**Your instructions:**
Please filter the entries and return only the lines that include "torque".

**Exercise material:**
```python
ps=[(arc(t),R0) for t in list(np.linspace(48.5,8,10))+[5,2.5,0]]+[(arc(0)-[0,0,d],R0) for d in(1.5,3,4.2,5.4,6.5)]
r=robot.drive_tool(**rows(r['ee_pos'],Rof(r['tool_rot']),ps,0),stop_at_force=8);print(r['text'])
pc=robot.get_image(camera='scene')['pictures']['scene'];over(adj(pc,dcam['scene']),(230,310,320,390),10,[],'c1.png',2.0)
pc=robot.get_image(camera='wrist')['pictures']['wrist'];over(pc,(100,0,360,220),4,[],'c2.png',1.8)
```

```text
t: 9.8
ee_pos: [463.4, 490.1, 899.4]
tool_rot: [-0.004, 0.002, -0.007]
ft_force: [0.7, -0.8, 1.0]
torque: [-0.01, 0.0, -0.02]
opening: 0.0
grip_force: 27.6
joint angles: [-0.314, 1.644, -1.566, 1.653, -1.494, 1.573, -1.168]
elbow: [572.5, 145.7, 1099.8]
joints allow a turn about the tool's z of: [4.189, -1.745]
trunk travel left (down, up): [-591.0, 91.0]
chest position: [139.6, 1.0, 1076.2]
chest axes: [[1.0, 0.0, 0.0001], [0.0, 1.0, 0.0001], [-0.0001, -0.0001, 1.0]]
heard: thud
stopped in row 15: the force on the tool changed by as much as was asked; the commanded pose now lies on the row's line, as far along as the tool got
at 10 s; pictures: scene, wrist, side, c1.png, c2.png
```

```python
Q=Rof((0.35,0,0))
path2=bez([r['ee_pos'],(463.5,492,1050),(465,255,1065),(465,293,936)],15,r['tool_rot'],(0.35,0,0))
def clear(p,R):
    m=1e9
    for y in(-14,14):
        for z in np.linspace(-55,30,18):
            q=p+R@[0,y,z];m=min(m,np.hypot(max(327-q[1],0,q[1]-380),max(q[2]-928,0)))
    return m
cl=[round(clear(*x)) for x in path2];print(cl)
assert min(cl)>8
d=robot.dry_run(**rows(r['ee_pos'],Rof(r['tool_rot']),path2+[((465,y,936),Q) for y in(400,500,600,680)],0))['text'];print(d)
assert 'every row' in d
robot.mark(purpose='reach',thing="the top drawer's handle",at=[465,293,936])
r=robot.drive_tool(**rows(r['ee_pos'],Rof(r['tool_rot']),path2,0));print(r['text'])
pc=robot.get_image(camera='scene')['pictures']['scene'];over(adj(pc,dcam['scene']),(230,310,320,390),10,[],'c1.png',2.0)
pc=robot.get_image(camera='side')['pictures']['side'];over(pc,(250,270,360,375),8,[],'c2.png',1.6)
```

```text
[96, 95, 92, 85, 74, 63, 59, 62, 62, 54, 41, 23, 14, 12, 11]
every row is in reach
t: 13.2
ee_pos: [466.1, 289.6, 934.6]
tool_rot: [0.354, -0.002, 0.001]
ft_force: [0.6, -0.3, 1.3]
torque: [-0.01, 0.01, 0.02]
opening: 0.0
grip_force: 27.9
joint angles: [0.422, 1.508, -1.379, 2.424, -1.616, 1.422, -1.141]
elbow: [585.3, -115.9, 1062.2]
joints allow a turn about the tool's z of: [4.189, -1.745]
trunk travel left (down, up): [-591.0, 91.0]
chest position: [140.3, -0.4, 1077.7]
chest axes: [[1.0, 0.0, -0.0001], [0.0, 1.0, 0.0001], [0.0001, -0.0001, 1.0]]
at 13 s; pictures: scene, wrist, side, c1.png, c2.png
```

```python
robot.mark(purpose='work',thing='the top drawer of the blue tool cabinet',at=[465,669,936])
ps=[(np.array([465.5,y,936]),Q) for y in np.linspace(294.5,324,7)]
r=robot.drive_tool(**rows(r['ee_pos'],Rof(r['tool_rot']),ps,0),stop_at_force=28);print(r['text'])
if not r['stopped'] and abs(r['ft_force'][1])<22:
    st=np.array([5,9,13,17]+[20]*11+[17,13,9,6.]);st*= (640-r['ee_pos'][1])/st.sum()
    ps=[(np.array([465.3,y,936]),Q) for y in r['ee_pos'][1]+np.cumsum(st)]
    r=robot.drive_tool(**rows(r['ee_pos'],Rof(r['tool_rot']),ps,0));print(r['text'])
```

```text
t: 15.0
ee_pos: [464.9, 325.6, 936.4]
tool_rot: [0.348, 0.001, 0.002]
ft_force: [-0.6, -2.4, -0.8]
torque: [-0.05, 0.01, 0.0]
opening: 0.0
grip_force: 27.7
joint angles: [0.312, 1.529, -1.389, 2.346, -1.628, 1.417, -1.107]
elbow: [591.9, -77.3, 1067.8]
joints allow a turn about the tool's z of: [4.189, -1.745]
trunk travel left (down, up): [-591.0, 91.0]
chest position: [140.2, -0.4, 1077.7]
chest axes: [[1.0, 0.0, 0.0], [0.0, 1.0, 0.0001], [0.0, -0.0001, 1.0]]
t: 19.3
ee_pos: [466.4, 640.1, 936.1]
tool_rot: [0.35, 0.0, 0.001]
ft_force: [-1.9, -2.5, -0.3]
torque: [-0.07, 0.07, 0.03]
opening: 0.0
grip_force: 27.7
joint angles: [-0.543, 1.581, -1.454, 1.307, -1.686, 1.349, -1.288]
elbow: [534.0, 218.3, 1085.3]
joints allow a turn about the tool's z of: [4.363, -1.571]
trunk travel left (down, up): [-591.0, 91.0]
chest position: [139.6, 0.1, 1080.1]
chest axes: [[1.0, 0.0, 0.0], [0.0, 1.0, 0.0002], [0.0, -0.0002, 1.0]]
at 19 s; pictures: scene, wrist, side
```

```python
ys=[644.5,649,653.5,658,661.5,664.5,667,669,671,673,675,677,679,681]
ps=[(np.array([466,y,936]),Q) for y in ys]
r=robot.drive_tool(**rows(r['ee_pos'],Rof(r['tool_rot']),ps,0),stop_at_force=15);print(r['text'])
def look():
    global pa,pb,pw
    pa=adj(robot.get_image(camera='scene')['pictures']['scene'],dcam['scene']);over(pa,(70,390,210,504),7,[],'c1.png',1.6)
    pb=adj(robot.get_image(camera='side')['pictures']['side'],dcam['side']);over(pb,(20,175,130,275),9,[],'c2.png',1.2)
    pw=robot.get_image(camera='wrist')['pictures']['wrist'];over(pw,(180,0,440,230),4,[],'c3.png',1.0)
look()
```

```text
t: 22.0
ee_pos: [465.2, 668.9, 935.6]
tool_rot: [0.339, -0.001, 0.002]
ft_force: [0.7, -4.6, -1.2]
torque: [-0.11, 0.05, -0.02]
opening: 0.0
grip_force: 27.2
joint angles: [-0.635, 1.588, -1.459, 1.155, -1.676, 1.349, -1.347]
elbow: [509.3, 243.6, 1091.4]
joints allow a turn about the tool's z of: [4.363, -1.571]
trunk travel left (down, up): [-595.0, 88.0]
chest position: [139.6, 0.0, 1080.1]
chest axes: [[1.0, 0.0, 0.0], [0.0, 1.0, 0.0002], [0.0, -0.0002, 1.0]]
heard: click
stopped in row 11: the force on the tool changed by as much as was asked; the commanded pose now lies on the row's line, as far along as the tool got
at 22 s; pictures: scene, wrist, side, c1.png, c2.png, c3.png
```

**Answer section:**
torque: [-0.01, 0.0, -0.02]
torque: [-0.01, 0.01, 0.02]
torque: [-0.05, 0.01, 0.0]
torque: [-0.07, 0.07, 0.03]
torque: [-0.11, 0.05, -0.02]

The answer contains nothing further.